Turkish Food: Simit Converts

This post is an apology to, and an ode to, a very famous Turkish food…

It was June 2010 that we wrote a blog post about the traditional Turkish simit and, if you remember, we declared that we just couldn’t get with the love of simit. In fact, the final sentence in that post expressed hope that one day, we would learn to love this circular, sesame-seed-covered chunk of bread but that we may be some time in getting to that point.
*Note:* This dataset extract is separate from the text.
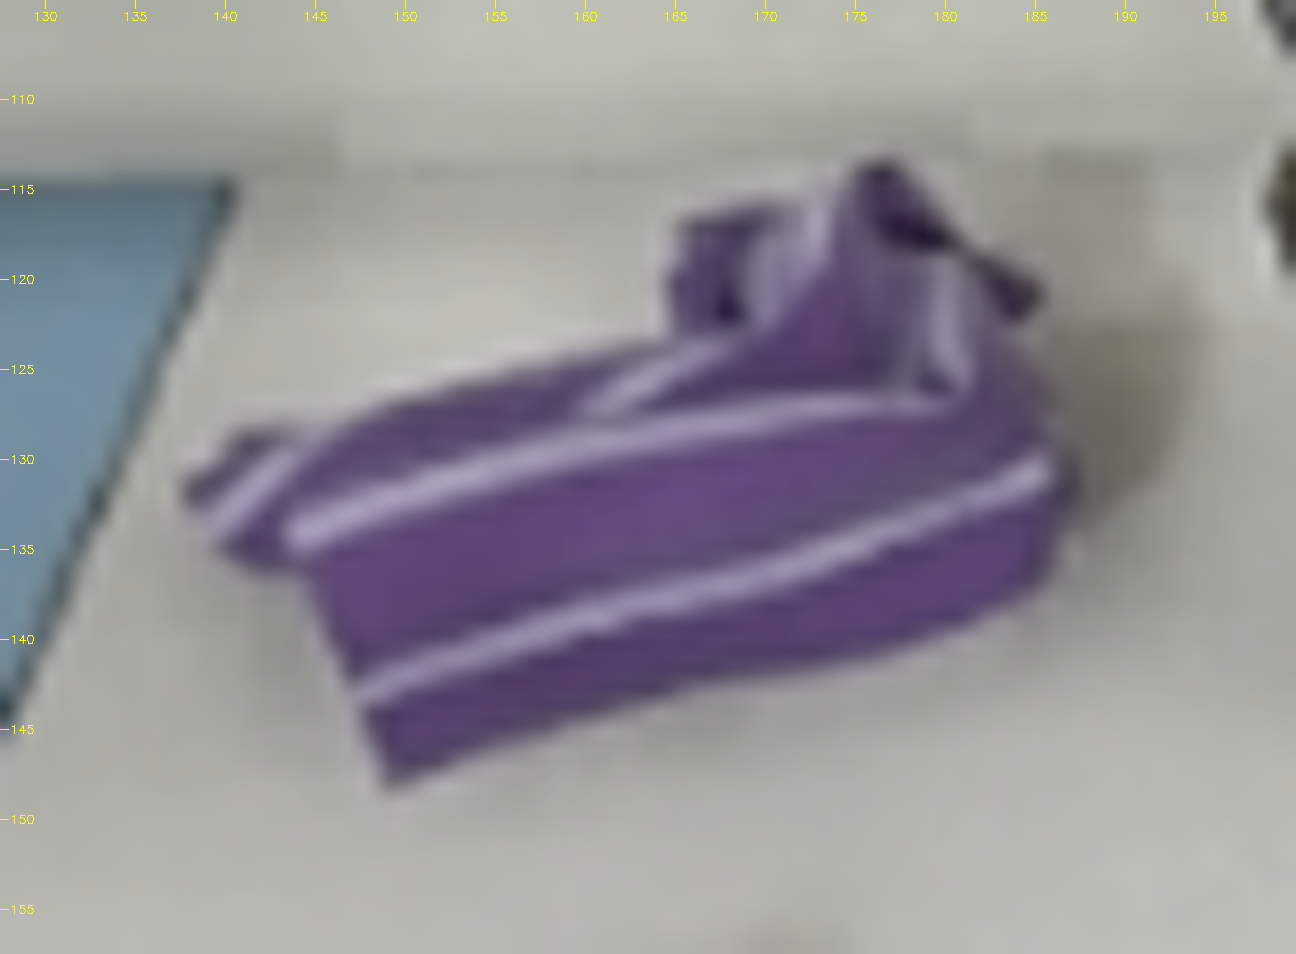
We were quite surprised by the response we got to that post; people were getting in touch with us from different parts of Turkey via our Facebook page and Twitter and were explaining to us that if we didn’t like simit then quite simply, we’d never had a decent one. There was a definite passion for the simit and the main suggestions were that we must buy them from the bakery in the mornings and eat them for breakfast. If they’re still warm, even better. Cream cheese was the most popular suggestion for a filling.

Turkish Food - The Simit

Morning fresh simits from our local bakery in Fethiye

But, at the time, we had a problem in that we didn’t have a local bakery that baked simits and so we just continued happily with our simitless existence. However, we are pleased to announce that all that has changed and we were so excited a few months back when our local bakery placed a board outside advertising their taze simit (fresh simit). We asked them the best time to come to buy them – we wanted to buy them while they were still warm and morning fresh – and the day after, we took the simit challenge…and we were immediately converted. The perfect, simple alternative when the complete Turkish breakfast isn’t on the agenda.

Taze Simit - Fresh Simit

Simit preparation

This morning, a break in the clouds revealed enough warm sunshine to be able to eat a late breakfast outside on the terrace, so simit seemed to be the perfect choice. After buying them from the bakery, each sesame ring was cut into quarters and then each quarter was sliced along the middle. Green olives, labne (a cream cheese made by straining yoghurt) and raspberry jam were placed on the table along with the chunks of simit.

Simit, Labne & Jam

Labne and jam – the perfect combination for fresh simit

Some people just spread cheese along their simit. This is perfectly good, especially when paired with an olive or two. Other people will take the sweet route and spread a little bit of jam, honey or chocolate spread over the top of each slice. And then there are people like us who just can’t decide between labne or jam…so they use both! This is a delicious simit topping!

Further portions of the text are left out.